Myelin Basic Protein (MBP) is essential for both elaboration and maintenance of CNS myelin, and its reduced accumulation results in hypomyelination. How different Mbp mRNA levels affect myelin dimensions across the lifespan and how resident glial cells may respond to such changes are unknown. Here, to investigate these questions, we used enhancer-edited mouse lines that accumulate Mbp mRNA levels ranging from 8% to 160% of wild type. In young mice, reduced Mbp mRNA levels resulted in corresponding decreases in Mbp protein accumulation and myelin sheath thickness, confirming the previously demonstrated rate-limiting role of Mbp transcription in the control of initial myelin synthesis. However, despite maintaining lower line specific Mbp mRNA levels into old age, both MBP protein levels and myelin thickness improved or fully normalized at rates defined by the relative Mbp mRNA level. Sheath length, in contrast, was affected only when mRNA levels were very low, demonstrating that sheath thickness and length are not equally coupled to Mbp mRNA level. Striking abnormalities in sheath structure also emerged with reduced mRNA levels. Unexpectedly, an increase in the density of all glial cell types arose in response to reduced Mbp mRNA levels. This investigation extends understanding of the role MBP plays in myelin sheath elaboration, architecture, and plasticity across the mouse lifespan and illuminates a novel axis of glial cell crosstalk.

Abstract Image

髓鞘碱性蛋白 mRNA 水平会影响髓鞘的尺寸、结构、可塑性和常驻神经胶质细胞的密度。

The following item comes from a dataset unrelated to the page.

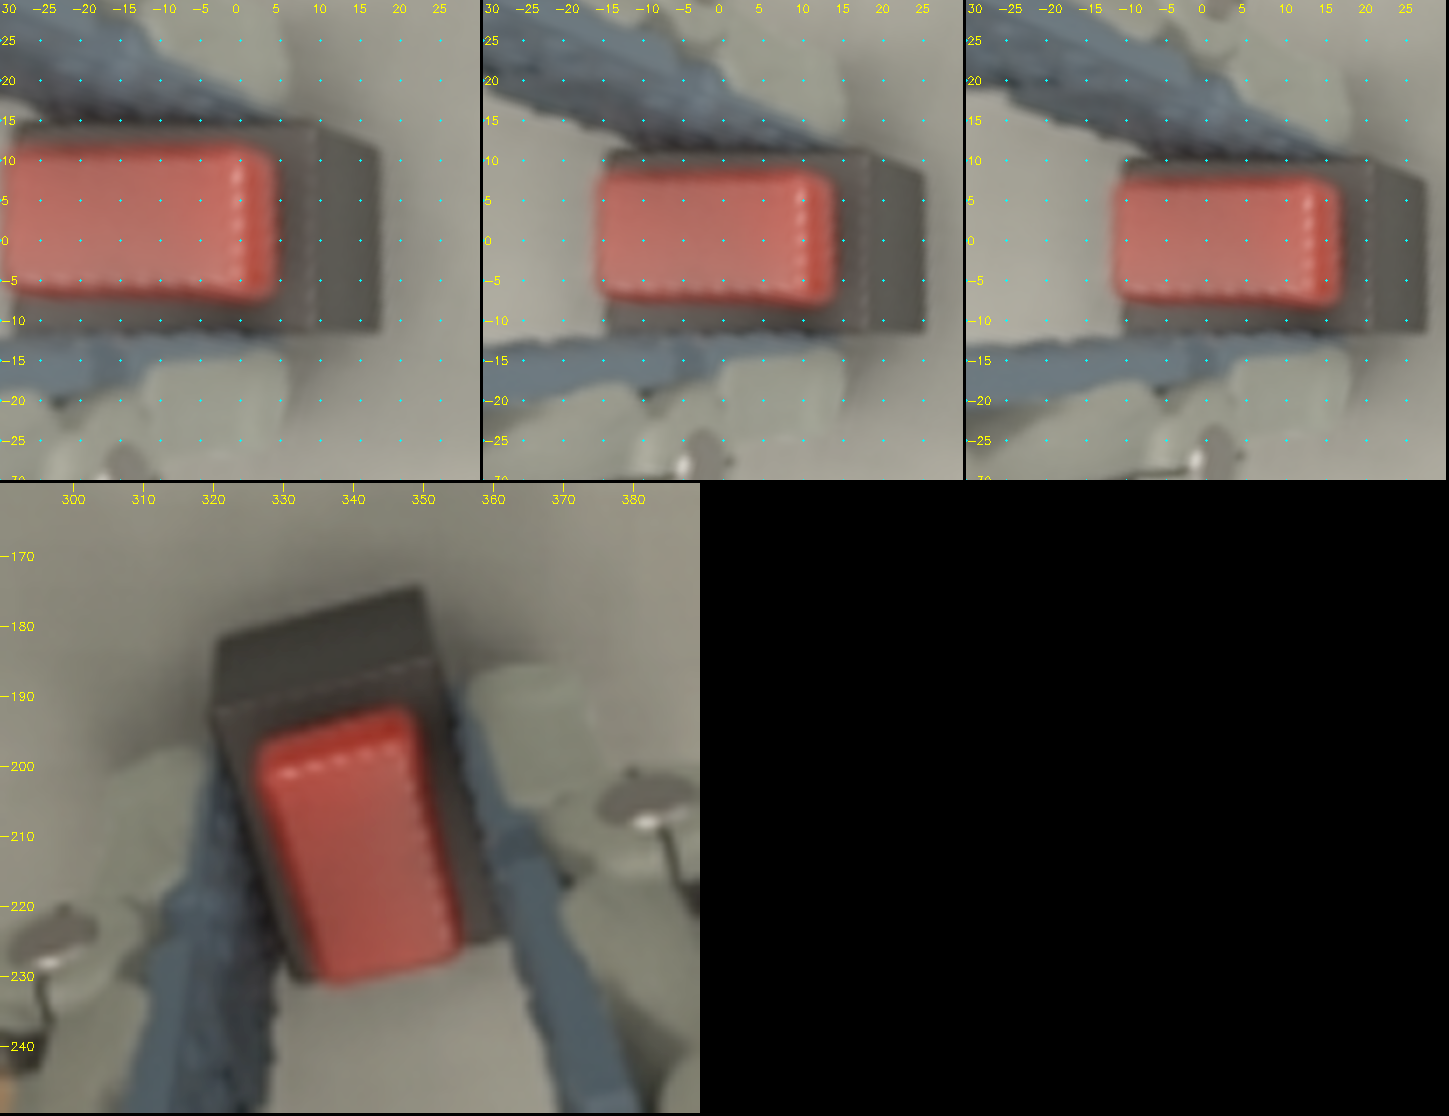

髓鞘碱性蛋白(Mbp)对中枢神经系统髓鞘的形成和维持至关重要,其积累减少会导致髓鞘化不足。不同的 Mbp mRNA 水平如何影响整个生命周期的髓鞘尺寸,以及驻留神经胶质细胞如何应对这种变化,这些都是未知的。为了研究这些问题,我们使用了增强子编辑的小鼠品系,这些品系积累的 Mbp mRNA 水平是野生型的 8% 到 160%。在幼鼠中,Mbp mRNA水平的降低导致了Mbp蛋白积累和髓鞘厚度的相应减少,这证实了之前证实的Mbp转录在控制初始髓鞘合成中的限速作用。然而,尽管到老年期Mbp mRNA水平仍较低,但Mbp蛋白水平和髓鞘厚度都有所改善或完全正常化,其速度取决于Mbp mRNA的相对水平。相反,只有当 mRNA 水平很低时,鞘的长度才会受到影响,这表明鞘的厚度和长度与 Mbp mRNA 水平的关系并不一样。随着 mRNA 水平的降低,鞘的结构也出现了明显的异常。令人意想不到的是,所有神经胶质细胞类型的密度都随着 Mbp mRNA 水平的降低而增加。这项研究拓展了人们对 Mbp 在小鼠整个生命周期的髓鞘形成、结构和可塑性中所扮演角色的认识,并揭示了神经胶质细胞串联的新轴心。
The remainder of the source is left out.